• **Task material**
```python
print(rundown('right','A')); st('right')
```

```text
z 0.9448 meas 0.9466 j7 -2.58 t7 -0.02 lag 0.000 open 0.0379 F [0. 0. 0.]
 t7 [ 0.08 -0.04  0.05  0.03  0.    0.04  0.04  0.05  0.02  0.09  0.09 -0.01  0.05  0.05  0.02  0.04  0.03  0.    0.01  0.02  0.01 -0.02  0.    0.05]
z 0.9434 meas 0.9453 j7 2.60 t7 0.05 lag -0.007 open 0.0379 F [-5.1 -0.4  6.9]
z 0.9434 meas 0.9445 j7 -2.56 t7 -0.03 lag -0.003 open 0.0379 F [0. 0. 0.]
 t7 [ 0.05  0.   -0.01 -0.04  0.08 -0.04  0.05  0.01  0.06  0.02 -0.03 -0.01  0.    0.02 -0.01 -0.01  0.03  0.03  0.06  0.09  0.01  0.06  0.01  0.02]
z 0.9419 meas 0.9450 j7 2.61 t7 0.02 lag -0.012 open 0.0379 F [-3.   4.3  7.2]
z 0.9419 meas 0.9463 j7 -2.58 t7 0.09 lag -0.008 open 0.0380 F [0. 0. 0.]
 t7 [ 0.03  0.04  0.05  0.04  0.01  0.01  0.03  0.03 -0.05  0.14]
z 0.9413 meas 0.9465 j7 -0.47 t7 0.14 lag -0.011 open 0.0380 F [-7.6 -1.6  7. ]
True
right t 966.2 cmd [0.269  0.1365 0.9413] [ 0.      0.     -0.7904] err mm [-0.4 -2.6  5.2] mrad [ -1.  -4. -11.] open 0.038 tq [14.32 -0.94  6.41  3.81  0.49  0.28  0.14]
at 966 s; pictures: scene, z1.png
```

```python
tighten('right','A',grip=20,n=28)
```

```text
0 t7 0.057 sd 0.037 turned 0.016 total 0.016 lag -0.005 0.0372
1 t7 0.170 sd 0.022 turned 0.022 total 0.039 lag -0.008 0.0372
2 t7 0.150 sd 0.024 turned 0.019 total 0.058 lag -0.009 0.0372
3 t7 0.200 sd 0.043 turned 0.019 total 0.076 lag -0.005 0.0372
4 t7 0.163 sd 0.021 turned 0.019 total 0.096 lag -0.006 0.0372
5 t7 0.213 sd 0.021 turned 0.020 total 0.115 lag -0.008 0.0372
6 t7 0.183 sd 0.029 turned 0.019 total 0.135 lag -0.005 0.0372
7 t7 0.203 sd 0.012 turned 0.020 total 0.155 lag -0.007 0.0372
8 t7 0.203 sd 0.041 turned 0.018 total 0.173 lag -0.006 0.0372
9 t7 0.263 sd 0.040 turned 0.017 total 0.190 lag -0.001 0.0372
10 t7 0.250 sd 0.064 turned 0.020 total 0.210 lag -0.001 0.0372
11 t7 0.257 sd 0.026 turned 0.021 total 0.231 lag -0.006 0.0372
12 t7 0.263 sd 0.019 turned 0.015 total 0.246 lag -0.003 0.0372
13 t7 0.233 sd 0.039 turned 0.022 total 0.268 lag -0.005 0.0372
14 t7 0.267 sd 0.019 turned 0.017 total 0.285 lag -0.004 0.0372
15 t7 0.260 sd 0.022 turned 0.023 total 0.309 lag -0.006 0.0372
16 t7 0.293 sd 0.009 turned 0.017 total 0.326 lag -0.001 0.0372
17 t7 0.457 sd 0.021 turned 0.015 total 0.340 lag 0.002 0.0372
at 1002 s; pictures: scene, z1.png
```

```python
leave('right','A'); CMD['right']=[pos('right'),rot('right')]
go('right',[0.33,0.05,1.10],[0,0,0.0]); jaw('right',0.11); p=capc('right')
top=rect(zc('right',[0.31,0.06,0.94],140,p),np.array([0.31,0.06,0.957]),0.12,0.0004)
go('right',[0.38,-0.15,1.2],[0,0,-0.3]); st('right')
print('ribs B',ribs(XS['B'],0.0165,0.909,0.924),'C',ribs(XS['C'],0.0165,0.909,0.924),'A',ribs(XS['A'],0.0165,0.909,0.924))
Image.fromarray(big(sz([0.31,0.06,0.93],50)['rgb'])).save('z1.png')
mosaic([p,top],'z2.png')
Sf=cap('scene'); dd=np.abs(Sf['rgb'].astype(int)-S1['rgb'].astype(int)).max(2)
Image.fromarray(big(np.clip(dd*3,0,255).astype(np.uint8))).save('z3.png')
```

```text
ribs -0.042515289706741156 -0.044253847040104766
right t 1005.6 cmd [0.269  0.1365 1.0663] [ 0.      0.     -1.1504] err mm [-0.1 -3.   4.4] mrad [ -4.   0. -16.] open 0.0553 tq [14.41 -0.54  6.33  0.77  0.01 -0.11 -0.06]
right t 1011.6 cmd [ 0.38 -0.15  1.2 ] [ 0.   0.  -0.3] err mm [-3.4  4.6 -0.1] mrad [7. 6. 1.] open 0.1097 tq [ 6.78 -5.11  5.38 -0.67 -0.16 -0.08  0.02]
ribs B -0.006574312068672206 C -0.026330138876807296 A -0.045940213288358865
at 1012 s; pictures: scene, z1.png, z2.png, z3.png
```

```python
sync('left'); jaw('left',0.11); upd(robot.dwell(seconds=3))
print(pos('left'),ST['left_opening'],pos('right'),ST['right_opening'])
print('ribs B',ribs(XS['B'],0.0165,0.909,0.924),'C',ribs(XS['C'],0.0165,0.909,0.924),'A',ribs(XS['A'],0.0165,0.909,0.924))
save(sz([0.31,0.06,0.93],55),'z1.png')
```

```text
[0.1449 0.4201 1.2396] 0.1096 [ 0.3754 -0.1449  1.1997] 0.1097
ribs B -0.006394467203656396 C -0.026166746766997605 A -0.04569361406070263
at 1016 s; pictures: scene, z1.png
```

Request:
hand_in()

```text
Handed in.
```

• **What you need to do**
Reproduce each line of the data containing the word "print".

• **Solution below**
print(rundown('right','A')); st('right')
print('ribs B',ribs(XS['B'],0.0165,0.909,0.924),'C',ribs(XS['C'],0.0165,0.909,0.924),'A',ribs(XS['A'],0.0165,0.909,0.924))
print(pos('left'),ST['left_opening'],pos('right'),ST['right_opening'])
print('ribs B',ribs(XS['B'],0.0165,0.909,0.924),'C',ribs(XS['C'],0.0165,0.909,0.924),'A',ribs(XS['A'],0.0165,0.909,0.924))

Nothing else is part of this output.